Step aside, Jon Snow. True Detective may have just delivered the WTF?! television moment of the year by snuffing out on a much less lovable character.
But first, the moments that brought us to that shotgun-wielding birdman and his creepy house of kink:
TD has always been a dark show, but True Detective Season 2 Episode 2 opened in near-total blackness of both the literal and figurative varieties, with Vince Vaughn’s Frank Seymon recounting a hellish childhood memory that’s grim even by the standards of a show that kicked off its pilot with a shot of deer antlers affixed to a naked corpse.
But despite the telling glimpse into Seymon’s past, this installment is significantly less character-driven than the previous outing, and with an undeniably cool dissolve that takes us from the water spots on Vaughn’s ceiling to the burnt-out eyes of Caspere’s corpse, we’re into the thick of the season’s central mystery.
Yes, the True Detecting has begun, and as with last season, we’re wrapped up in what could be a cover-up that reaches the highest levels of government.
Of course, in Vinci, CA, "the highest levels of government" means an apathetic mayor who seems to spend most of his day drinking behind his desk and bitching about his son.
A bit of gumshoe legwork opens some new doors in the investigation into Caspere’s death, but it’s clear we shouldn’t expect any real answers on that score in the immediate future.
As with TD Season 1 (We really want to stop comparing the two, but similarities like this week’s anthropomorphized animal imagery make it tough.) the biggest mysteries are of an existential variety, and it seems that doing their jobs may not be in our detectives’ best interest.
The show may have put too fine a point on this dilemma when Velcoro asks a room full of suits if he’s even supposed to solve the mystery of who killed Caspere.
The audience is left with no such quandary, as there’s a lot of on-the-nose dialogue that holds our hands and guides us to what we’re supposed think in this week’s episode. (Velcoro’s ex-wife’s speech about how he "used to be good at being decent" could’ve come straight from The Character Building Handbook.)
Speaking of character development – it’s nice of TD to feature a female protagonist this time around, but if they’re just gonna turn Rachel McAdams’ Bezzerides into a one-note, tough-talking, whiskey-swilling, porn-loving knife enthusiast, then what’s the point?
That said, her confession about her fear of being physically overpowered by a man was the closest the show has come to evoking genuine empathy this season.
We’re hoping she’ll wind up being a departure from the usual Trope Detective character outline in ways that go beyond her gender and fondness for e-cigs.
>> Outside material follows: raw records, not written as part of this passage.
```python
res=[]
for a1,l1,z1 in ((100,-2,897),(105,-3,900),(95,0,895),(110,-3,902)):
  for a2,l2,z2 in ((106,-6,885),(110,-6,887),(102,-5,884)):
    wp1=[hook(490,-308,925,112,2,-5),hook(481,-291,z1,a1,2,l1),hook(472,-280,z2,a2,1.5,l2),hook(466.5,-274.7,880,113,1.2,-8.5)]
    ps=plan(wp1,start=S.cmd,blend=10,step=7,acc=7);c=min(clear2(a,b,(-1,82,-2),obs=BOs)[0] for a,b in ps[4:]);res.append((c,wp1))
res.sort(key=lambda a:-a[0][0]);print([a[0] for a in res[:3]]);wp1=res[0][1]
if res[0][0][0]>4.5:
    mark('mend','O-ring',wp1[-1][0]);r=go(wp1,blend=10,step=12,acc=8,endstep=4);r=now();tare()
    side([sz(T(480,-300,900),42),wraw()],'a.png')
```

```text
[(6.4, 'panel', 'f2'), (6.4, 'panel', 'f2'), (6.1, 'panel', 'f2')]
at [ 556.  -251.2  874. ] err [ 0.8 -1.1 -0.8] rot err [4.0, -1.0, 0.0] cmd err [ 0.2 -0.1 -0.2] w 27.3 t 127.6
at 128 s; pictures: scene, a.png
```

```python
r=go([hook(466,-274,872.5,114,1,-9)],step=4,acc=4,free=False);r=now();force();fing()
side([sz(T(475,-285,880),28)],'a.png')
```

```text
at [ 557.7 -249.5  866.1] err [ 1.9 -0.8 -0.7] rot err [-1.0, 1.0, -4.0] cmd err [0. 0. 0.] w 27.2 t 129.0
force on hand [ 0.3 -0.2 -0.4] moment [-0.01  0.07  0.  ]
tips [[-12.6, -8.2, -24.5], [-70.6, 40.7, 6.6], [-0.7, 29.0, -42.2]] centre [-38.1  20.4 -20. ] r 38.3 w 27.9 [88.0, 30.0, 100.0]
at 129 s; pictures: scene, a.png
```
This episode showcased the series’ knack for going overboard, as well as Nic Pizzolatto’s talent for weaving together seemingly unconnected plot threads. (The wince on Woodrugh’s face when he’s brought face-to-face with his mom’s herpes sore is similar to the grimace that the gaping genital wound on the gonorrhea-suffering Caspere brought to everyone’s faces.)
What role Woodrugh will play as the case goes forward is unclear, but his storyline is quickly shaping up into one of the show’s most compelling, and it delivers a little much-needed levity via some amusing real-world parallels. (Troubled starlet Lacey Lindel=Lindsay Lohan, shady war profiteers Black Mountain=Blackwater, etc.)
Now for that big shock that HBO execs are no doubt hoping will everyone talking about TD just like they were in the winter of ’14:
Yes, Ray Velcoro – the man who was set up to be the closest thing to a central character in the show’s ensemble of A-listers – may have just had his ticket punched in the show’s second episode.
Velcoro’s observation that "we get the world we deserve" could serve as a tagline for this season (In fact, the quote has figured prominently in the show’s recent marketing materials.), but does anyone really deserve to go out by being pumped full of bird shot (hehe) on the floor of some stranger’s sex dungeon?
It’s just one of many questions episode 2 left us with, as the show continues to create more mysteries than it solves (a trend we can expect to continue for most of the six outings):
Is that it for Velcoro? Did we just witness a twist worthy of M. Night Shyamalan or the guy who chopped off Ned Stark’s head? Is Pizzolatto so diabolical as to set up the Velcoro-Seymon-Breathy Folk Singer meetings as the one thing we can rely on, just to cut the pattern short after two outings? Will Woodrugh’s mom ever get that thing on her lip treated?